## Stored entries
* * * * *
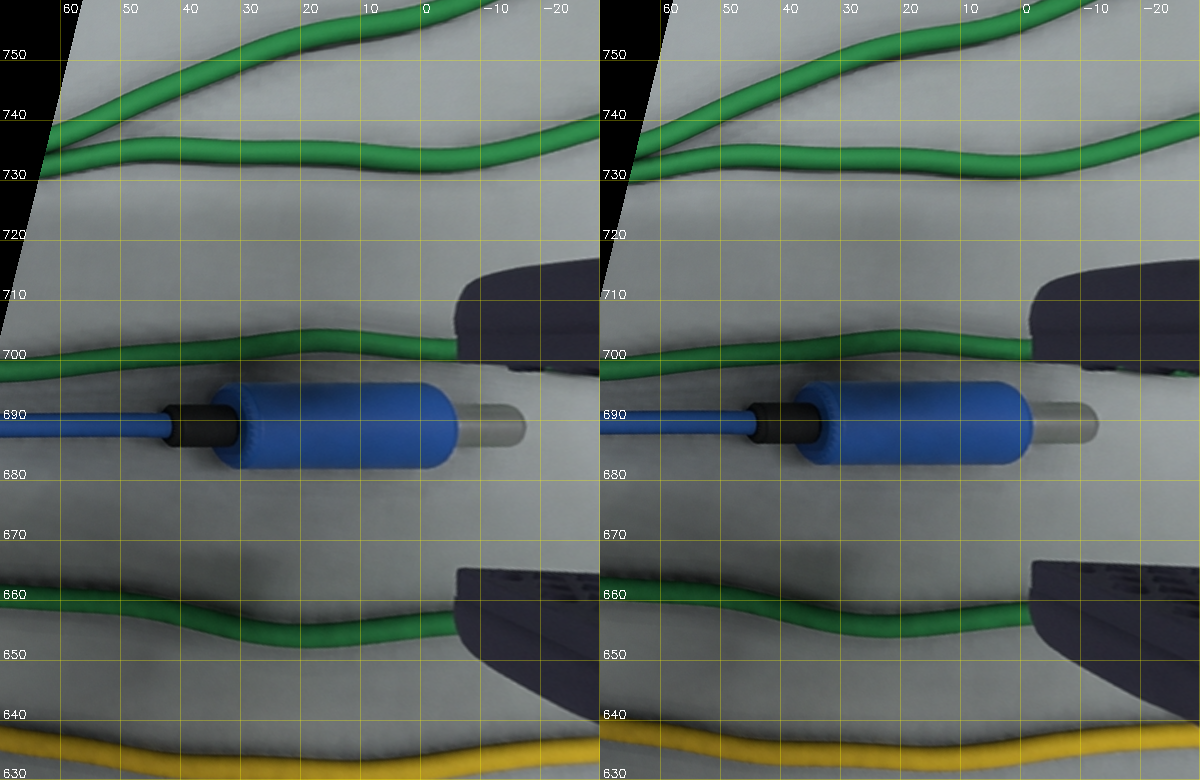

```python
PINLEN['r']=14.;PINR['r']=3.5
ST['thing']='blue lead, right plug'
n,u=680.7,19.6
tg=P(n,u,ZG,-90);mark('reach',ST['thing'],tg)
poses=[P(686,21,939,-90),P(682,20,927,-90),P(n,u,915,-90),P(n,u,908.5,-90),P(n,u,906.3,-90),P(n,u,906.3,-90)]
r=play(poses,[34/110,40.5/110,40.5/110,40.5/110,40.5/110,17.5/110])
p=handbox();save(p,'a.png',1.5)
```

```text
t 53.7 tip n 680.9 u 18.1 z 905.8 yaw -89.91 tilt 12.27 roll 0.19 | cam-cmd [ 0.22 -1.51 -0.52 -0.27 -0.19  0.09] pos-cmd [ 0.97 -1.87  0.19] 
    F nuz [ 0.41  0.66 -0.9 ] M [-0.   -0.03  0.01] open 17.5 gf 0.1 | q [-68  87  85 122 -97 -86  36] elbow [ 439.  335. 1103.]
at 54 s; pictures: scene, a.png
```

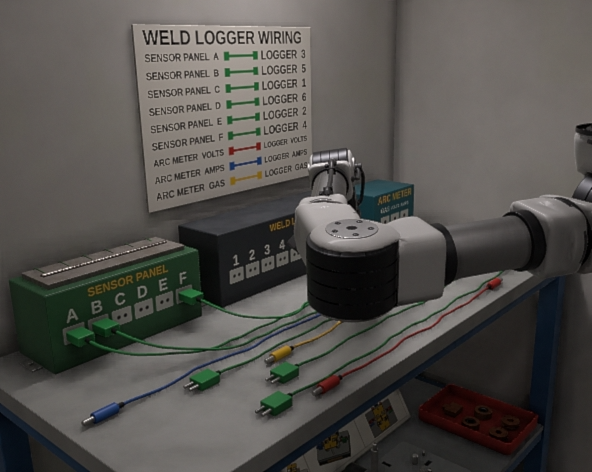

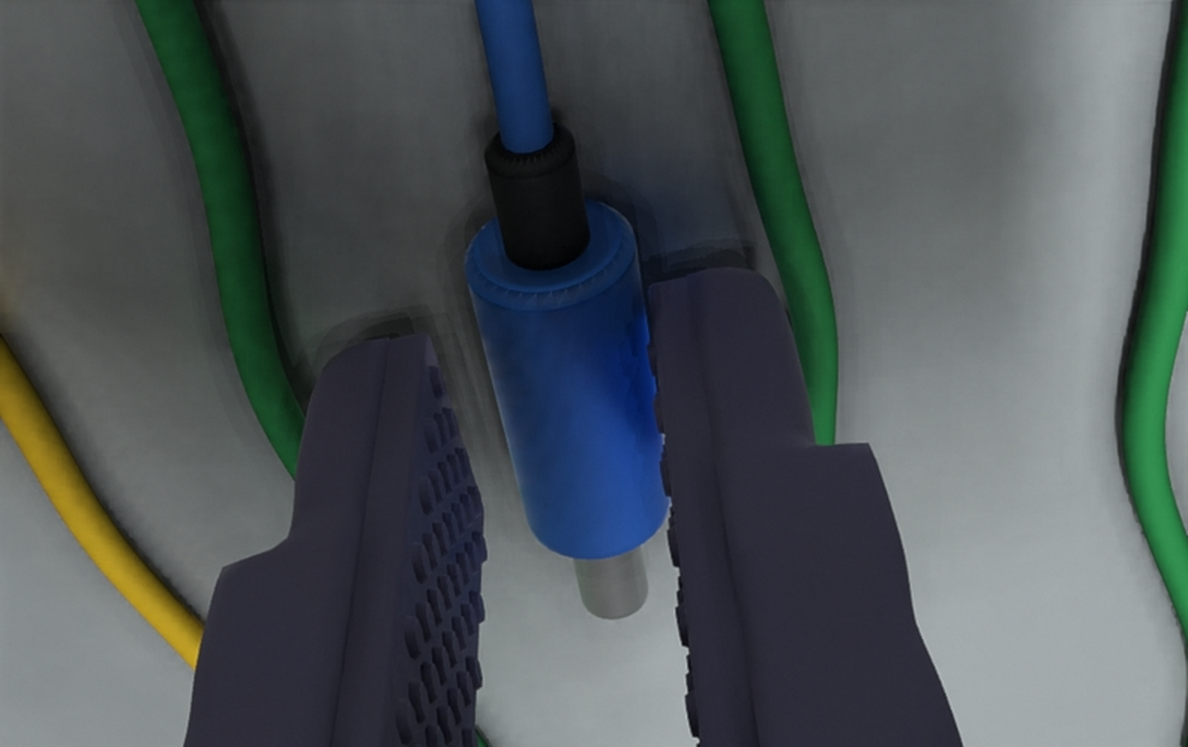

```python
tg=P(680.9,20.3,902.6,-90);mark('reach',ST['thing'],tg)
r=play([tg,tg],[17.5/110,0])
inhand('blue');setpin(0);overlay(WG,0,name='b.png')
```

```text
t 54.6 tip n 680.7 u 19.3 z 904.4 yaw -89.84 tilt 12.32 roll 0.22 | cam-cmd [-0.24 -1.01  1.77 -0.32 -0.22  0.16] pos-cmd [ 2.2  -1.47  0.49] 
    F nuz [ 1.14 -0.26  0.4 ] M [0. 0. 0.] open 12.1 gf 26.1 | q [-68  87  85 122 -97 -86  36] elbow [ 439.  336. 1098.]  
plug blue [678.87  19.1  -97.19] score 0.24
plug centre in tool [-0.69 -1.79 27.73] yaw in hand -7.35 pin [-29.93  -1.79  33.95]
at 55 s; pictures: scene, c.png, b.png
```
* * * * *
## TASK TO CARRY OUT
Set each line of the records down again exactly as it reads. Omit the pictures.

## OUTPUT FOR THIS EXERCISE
```python
PINLEN['r']=14.;PINR['r']=3.5
ST['thing']='blue lead, right plug'
n,u=680.7,19.6
tg=P(n,u,ZG,-90);mark('reach',ST['thing'],tg)
poses=[P(686,21,939,-90),P(682,20,927,-90),P(n,u,915,-90),P(n,u,908.5,-90),P(n,u,906.3,-90),P(n,u,906.3,-90)]
r=play(poses,[34/110,40.5/110,40.5/110,40.5/110,40.5/110,17.5/110])
p=handbox();save(p,'a.png',1.5)
```

```text
t 53.7 tip n 680.9 u 18.1 z 905.8 yaw -89.91 tilt 12.27 roll 0.19 | cam-cmd [ 0.22 -1.51 -0.52 -0.27 -0.19  0.09] pos-cmd [ 0.97 -1.87  0.19] 
    F nuz [ 0.41  0.66 -0.9 ] M [-0.   -0.03  0.01] open 17.5 gf 0.1 | q [-68  87  85 122 -97 -86  36] elbow [ 439.  335. 1103.]
at 54 s; pictures: scene, a.png
```



```python
tg=P(680.9,20.3,902.6,-90);mark('reach',ST['thing'],tg)
r=play([tg,tg],[17.5/110,0])
inhand('blue');setpin(0);overlay(WG,0,name='b.png')
```

```text
t 54.6 tip n 680.7 u 19.3 z 904.4 yaw -89.84 tilt 12.32 roll 0.22 | cam-cmd [-0.24 -1.01  1.77 -0.32 -0.22  0.16] pos-cmd [ 2.2  -1.47  0.49] 
    F nuz [ 1.14 -0.26  0.4 ] M [0. 0. 0.] open 12.1 gf 26.1 | q [-68  87  85 122 -97 -86  36] elbow [ 439.  336. 1098.]  
plug blue [678.87  19.1  -97.19] score 0.24
plug centre in tool [-0.69 -1.79 27.73] yaw in hand -7.35 pin [-29.93  -1.79  33.95]
at 55 s; pictures: scene, c.png, b.png
```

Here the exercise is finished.